Living The Life That God Has For Us....
God's Plumbline Ministries is called to repair devastation in the lives of God's people allowing restoration both physically and spiritually. Providing creative solutions for employment, education and life skills allowing God to repair and restore hope. Empowering each community to establish a secure foundation both inside and out, while keeping in tact God given talents and uniqueness, not focusing on man's ways but God's ways. Developing working relationships within social and economic circles, working hand in hand with community leaders to bring the love and compassion of Jesus Christ.
Tuesday, March 23, 2010
a few more thoughts on Hope...
I've asked a few people about Peter's stinging words.
Wondering what they would say if asked to explain the reason for their hope.
The answers have been mixed.
It's neither good, nor bad.
Some gave very "spiritual"answers, others "pat" answers, never giving it another thought.
Maybe it was too overwhelming or unfair.
Maybe...
Honestly, that wasn't what I was looking for.
I wanted to know what their heart was saying.
Have they ever really thought about it?
It wasn't a test.
Maybe it felt like one.
I was just wondering.
For me, I can still feel the sting of the words.
I have done some soul searching.
Lots of praying.
It was while I was having lunch with a friend that I made some progress on this whole matter of hope.
I always take something of value with me when we spend time together.
She suggested that maybe I was beating myself up.
I was only called to do my part.
She reminded me about being a voice for the poor, even if it is just one and that I was able to sit down with each woman and talk about what options she now had because of the sewing school.
Each woman had saved enough money to help her family and had taken the steps to have a better life for her and her children.
It took courage and it paid off.
She now had money in her bank account and was going to work everyday.
We have a living HOPE in Jesus, He and he alone gives us eternal life...yet, we must not forget to be a part of that hope.
Monday, March 22, 2010
Notes From Cliff
I talked to Cliff today.
He is home in Oregon yet still touched by his trip to Haiti wanting to know as many details as I could give him.

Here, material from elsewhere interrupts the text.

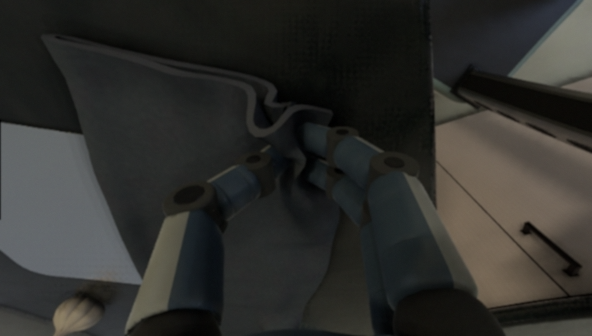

I returned his call from a week ago, he was sitting on a boat, fishing with his buddies.
Enjoy!
Since I’ve been back, I have had to do a lot of processing of what happened to me, and how the pieces of the puzzle fit together, as I was literally thrown into service when I walked through the field hospital door. Right up until I caught the plane home the needs were nonstop. These were the longest seven days of my life, and the shortest seven days of my life. They were the most impacting, the most defining and rewarding days of my life - not only from a medical point of view, but also from a humanitarian point of view.

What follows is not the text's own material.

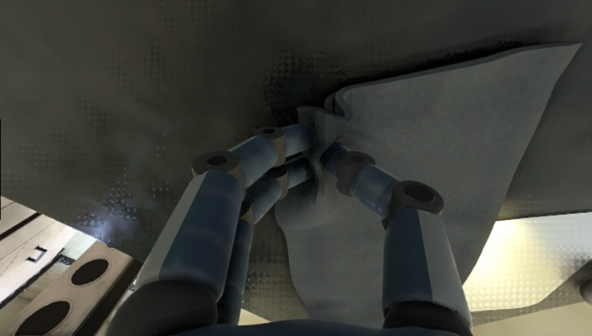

In the face of this catastrophic event I was blessed to be able to work with other practitioners from all over the United States. They had hearts and dedication like I have never seen for the simple love of others. Our bond is incredible. We will all be friends forever.
I witnessed the hand of God guiding us in all that we saw, experienced, and did. He prepared each of us to go and He got us there together – miraculously. It was clearly Him working in us and through each of us. In Him we were able to endure the magnitude of devastation that happened to these people on January 12. That devastation is beyond description and comprehension. I know that others with whom I served agree with me that coming home was very, very hard to do. Regretting deeply having to leave so much undone is inexpressible, not knowing the end result of our work on the people.

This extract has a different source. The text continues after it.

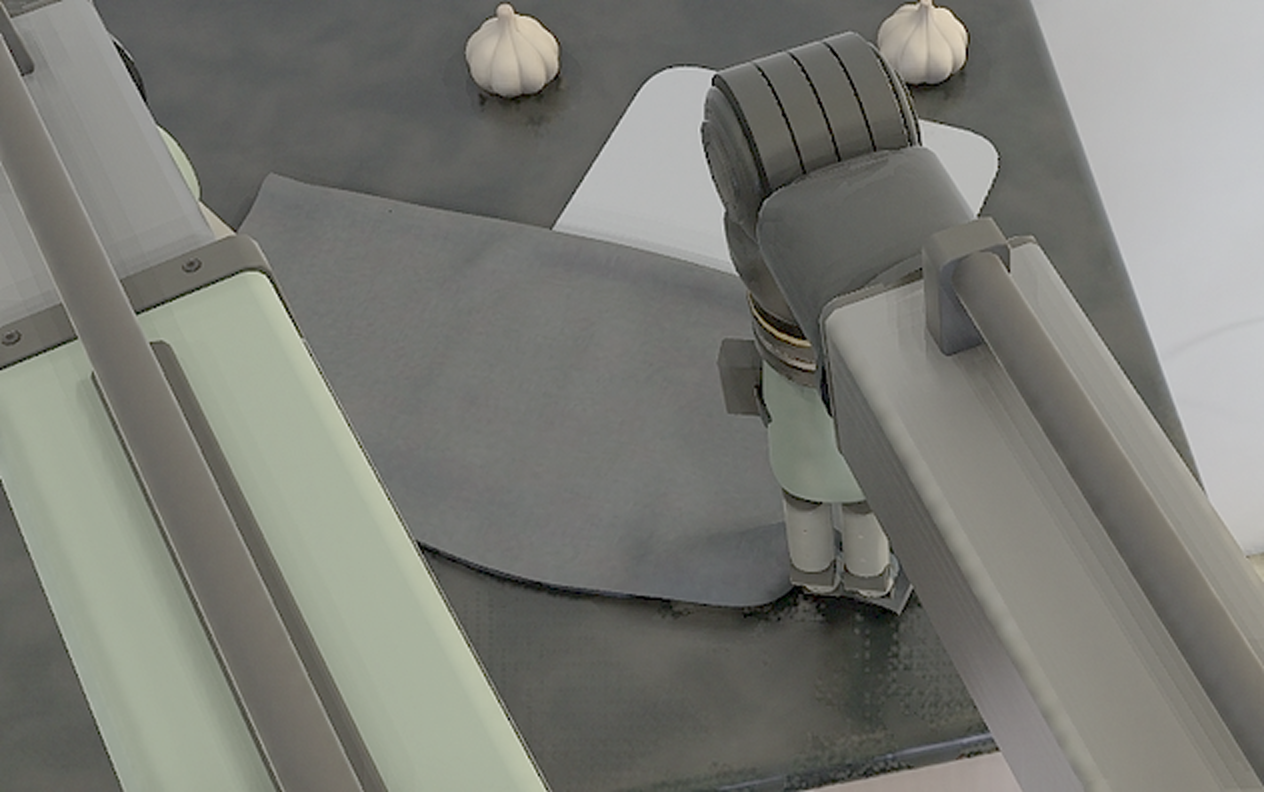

All those trips out into the rubble of the slum areas, every touch we made, in most cases was the only touch of help that these people would have. Every wound was infected. I saw every type of known orthopedic injury known lying out in the street, or brought to us with help, even in wheelbarrows. Again, beyond scripting. It was and is hard to realize that thousands and thousands more were still suffering from all the crush injuries associated with the earthquake. In the field hospital with minimal supplies and no tools, it was Civil War medicine requiring a lot of improvisation. Believe me when I say that I used all 44 years of my ortho training there.
It has been well recognized that even at this level of care, we were saving lives. It was a very humbling experience. The Heartline website tells me that they are still finding these people with major, major injuries - again, a demonstration of the level of this disaster. Think about this: in under a minute, over 250,000 people were injured or crushed to death. Those numbers continue to rise. It was hard for us to wrap our brains around, even seeing it.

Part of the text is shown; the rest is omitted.